La pareidolie — l’image accidentelle, cette « beauté en passant », comme je l’appelle, cette image qui traîne — nous met au défi, l’air de rien, d’outrepasser sa fragilité subtile, son inclination à disparaître et son instabilité, afin d’en rendre compte telle qu’elle n’existe pas dans la réalité.

Dans un rapport presque inversé, comme face à un miroir, elle semble nous dire : « Montre-moi ce que je ne serai bientôt plus. » Ainsi, elle éveille notre esprit et travaille notre pouvoir d’invention.

Le regard transforme l’intuition

En effet, le regard ne doit pas reproduire mécaniquement ce qu’il voit. Il transforme une intuition confuse en un signal, puis ce signal en une certitude que valident la fuite du regard et son retour.

C’est-à-dire que nous nous éloignons, puis revenons au même point. Tout se joue parfois en quelques instants : l’éloignement et le retour, la disparition et le visible, réunis dans une forme qui attend qu’on lui découvre un monde.

La paréidolie à l’intersection de deux mondes

En revenant au tableau, si la paréidolie garde une position intermédiaire, à demi-monde, à cheval entre le nôtre et le sien, c’est qu’elle se tient encore à l’intersection.

Comme un pied dans la porte qui sépare nos univers, elle sait, tout comme moi, que nos mondes se nourrissent des mêmes formes incertaines, mais persistantes.

De l’intuition vacillante à la certitude

La forme perçue, retrouvée et renouvelée navigue alors de l’intuition vacillante à la certitude, forte comme un vieux chêne qui, pourtant, cède plus vite qu’un roseau qui  penche.

Cependant, si l’image disparaît un instant, puis revient dans les mêmes contours, elle résiste alors peu à peu davantage au doute.

Le temps patient de la paréidolie

Pour dialoguer avec les mondes qu’elle contient, il faut donc d’abord du temps.
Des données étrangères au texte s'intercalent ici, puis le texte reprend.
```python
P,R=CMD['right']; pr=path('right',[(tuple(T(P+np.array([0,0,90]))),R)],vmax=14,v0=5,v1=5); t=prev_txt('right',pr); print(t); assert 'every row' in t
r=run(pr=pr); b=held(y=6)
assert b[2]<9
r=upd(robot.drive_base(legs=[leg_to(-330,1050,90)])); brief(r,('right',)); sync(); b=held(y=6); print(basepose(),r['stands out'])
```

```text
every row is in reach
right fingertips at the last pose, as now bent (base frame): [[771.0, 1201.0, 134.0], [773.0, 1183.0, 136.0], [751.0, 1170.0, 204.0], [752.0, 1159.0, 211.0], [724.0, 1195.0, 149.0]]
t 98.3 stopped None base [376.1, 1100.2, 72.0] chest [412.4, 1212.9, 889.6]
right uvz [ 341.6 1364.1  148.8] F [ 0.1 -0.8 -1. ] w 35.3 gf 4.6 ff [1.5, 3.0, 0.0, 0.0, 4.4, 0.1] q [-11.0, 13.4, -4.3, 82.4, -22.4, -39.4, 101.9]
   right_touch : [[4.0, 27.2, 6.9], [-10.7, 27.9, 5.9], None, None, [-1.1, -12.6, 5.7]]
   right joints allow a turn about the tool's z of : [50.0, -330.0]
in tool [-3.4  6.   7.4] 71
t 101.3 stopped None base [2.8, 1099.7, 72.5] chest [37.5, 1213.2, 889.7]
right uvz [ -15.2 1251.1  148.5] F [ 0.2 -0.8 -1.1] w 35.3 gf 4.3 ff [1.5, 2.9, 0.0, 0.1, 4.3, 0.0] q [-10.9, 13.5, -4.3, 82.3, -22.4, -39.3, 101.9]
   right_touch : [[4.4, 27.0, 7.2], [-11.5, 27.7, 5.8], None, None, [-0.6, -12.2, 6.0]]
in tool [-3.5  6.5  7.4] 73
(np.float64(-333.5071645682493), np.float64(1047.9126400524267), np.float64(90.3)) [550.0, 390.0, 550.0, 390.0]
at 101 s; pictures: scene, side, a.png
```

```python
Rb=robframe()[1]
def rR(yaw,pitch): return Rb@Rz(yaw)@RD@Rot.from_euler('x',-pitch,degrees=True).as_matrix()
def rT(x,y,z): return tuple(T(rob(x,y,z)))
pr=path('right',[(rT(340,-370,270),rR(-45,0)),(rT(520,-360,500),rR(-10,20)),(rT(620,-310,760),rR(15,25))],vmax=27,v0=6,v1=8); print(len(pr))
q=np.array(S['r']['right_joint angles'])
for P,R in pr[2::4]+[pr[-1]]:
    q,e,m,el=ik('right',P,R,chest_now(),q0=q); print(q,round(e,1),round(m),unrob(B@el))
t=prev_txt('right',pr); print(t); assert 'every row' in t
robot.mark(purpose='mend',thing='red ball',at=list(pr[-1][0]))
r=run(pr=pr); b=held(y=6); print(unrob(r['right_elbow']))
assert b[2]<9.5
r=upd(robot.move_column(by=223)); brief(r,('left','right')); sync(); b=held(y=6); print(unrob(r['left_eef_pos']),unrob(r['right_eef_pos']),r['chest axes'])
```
Un temps patient, qui accepte de faire demi-tour : partir d’ici vers là-bas, puis revenir.

En résumé, si la pareidolie se retrouve dans le même état, avec les mêmes dispositions à l’égard de l’œil, c’est que celui-ci n’en finit plus de la voir être et ne pas être, alternativement, depuis des temps sans fin.

Une autorisation de peindre : la pareidolie

À force de retours, cette perception devient presque une science : un fait, une présence et, finalement, une autorisation.

Peinture La Chapelle Rouge de fredJeanGil, bateau rouge sur la mer prenant la forme d’une chapelle. pareidolie
La Chapelle Rouge, peinture de fredJeanGil : un bateau rouge devient chapelle, apparition ou mirage sur la mer.